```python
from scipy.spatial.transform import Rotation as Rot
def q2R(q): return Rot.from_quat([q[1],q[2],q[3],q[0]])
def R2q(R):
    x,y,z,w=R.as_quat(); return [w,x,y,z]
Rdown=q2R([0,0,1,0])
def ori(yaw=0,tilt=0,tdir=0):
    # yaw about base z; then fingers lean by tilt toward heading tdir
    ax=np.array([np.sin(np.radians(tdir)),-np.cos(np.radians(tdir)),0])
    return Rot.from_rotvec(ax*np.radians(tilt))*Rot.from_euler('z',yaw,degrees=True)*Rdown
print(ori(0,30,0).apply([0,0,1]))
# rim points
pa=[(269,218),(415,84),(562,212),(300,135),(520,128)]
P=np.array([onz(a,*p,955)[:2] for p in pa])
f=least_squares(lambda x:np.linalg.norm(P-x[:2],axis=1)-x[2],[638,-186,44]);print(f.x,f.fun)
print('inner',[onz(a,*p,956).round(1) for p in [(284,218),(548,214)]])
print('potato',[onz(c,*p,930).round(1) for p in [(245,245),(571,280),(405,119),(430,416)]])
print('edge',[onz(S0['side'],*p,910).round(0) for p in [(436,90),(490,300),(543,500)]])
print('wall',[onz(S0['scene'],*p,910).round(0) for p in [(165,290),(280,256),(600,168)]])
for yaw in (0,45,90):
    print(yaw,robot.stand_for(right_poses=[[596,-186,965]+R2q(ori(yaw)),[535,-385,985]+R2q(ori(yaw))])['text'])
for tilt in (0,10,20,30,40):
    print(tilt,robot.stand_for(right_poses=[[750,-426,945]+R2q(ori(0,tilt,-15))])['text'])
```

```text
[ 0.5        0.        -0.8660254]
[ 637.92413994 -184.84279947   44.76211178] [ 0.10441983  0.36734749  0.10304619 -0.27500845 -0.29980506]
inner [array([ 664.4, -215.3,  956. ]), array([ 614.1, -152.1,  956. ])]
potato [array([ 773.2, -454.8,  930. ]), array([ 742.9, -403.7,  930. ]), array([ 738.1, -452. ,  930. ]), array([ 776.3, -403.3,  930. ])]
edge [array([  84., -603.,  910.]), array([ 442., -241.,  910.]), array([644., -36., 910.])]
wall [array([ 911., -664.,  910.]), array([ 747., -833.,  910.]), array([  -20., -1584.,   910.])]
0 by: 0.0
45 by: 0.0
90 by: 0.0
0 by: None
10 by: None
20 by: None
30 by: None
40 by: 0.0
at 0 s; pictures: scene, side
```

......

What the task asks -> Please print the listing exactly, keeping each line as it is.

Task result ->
```python
from scipy.spatial.transform import Rotation as Rot
def q2R(q): return Rot.from_quat([q[1],q[2],q[3],q[0]])
def R2q(R):
    x,y,z,w=R.as_quat(); return [w,x,y,z]
Rdown=q2R([0,0,1,0])
def ori(yaw=0,tilt=0,tdir=0):
    # yaw about base z; then fingers lean by tilt toward heading tdir
    ax=np.array([np.sin(np.radians(tdir)),-np.cos(np.radians(tdir)),0])
    return Rot.from_rotvec(ax*np.radians(tilt))*Rot.from_euler('z',yaw,degrees=True)*Rdown
print(ori(0,30,0).apply([0,0,1]))
# rim points
pa=[(269,218),(415,84),(562,212),(300,135),(520,128)]
P=np.array([onz(a,*p,955)[:2] for p in pa])
f=least_squares(lambda x:np.linalg.norm(P-x[:2],axis=1)-x[2],[638,-186,44]);print(f.x,f.fun)
print('inner',[onz(a,*p,956).round(1) for p in [(284,218),(548,214)]])
print('potato',[onz(c,*p,930).round(1) for p in [(245,245),(571,280),(405,119),(430,416)]])
print('edge',[onz(S0['side'],*p,910).round(0) for p in [(436,90),(490,300),(543,500)]])
print('wall',[onz(S0['scene'],*p,910).round(0) for p in [(165,290),(280,256),(600,168)]])
for yaw in (0,45,90):
    print(yaw,robot.stand_for(right_poses=[[596,-186,965]+R2q(ori(yaw)),[535,-385,985]+R2q(ori(yaw))])['text'])
for tilt in (0,10,20,30,40):
    print(tilt,robot.stand_for(right_poses=[[750,-426,945]+R2q(ori(0,tilt,-15))])['text'])
```

```text
[ 0.5        0.        -0.8660254]
[ 637.92413994 -184.84279947   44.76211178] [ 0.10441983  0.36734749  0.10304619 -0.27500845 -0.29980506]
inner [array([ 664.4, -215.3,  956. ]), array([ 614.1, -152.1,  956. ])]
potato [array([ 773.2, -454.8,  930. ]), array([ 742.9, -403.7,  930. ]), array([ 738.1, -452. ,  930. ]), array([ 776.3, -403.3,  930. ])]
edge [array([  84., -603.,  910.]), array([ 442., -241.,  910.]), array([644., -36., 910.])]
wall [array([ 911., -664.,  910.]), array([ 747., -833.,  910.]), array([  -20., -1584.,   910.])]
0 by: 0.0
45 by: 0.0
90 by: 0.0
0 by: None
10 by: None
20 by: None
30 by: None
40 by: 0.0
at 0 s; pictures: scene, side
```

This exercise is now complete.